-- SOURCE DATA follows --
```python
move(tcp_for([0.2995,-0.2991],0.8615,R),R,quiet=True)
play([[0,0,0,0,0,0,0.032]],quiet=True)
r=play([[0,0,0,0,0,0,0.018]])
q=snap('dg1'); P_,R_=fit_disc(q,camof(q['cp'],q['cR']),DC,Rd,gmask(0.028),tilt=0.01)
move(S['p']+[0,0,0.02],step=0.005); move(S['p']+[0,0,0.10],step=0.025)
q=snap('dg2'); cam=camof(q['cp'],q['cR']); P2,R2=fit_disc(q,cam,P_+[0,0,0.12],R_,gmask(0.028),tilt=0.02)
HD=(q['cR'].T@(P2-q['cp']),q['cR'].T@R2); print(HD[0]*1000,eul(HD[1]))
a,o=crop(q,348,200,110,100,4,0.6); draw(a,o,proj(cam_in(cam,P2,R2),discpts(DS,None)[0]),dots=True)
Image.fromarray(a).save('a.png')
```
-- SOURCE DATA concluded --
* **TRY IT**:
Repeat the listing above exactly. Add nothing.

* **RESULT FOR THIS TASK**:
```python
move(tcp_for([0.2995,-0.2991],0.8615,R),R,quiet=True)
play([[0,0,0,0,0,0,0.032]],quiet=True)
r=play([[0,0,0,0,0,0,0.018]])
q=snap('dg1'); P_,R_=fit_disc(q,camof(q['cp'],q['cR']),DC,Rd,gmask(0.028),tilt=0.01)
move(S['p']+[0,0,0.02],step=0.005); move(S['p']+[0,0,0.10],step=0.025)
q=snap('dg2'); cam=camof(q['cp'],q['cR']); P2,R2=fit_disc(q,cam,P_+[0,0,0.12],R_,gmask(0.028),tilt=0.02)
HD=(q['cR'].T@(P2-q['cp']),q['cR'].T@R2); print(HD[0]*1000,eul(HD[1]))
a,o=crop(q,348,200,110,100,4,0.6); draw(a,o,proj(cam_in(cam,P2,R2),discpts(DS,None)[0]),dots=True)
Image.fromarray(a).save('a.png')
```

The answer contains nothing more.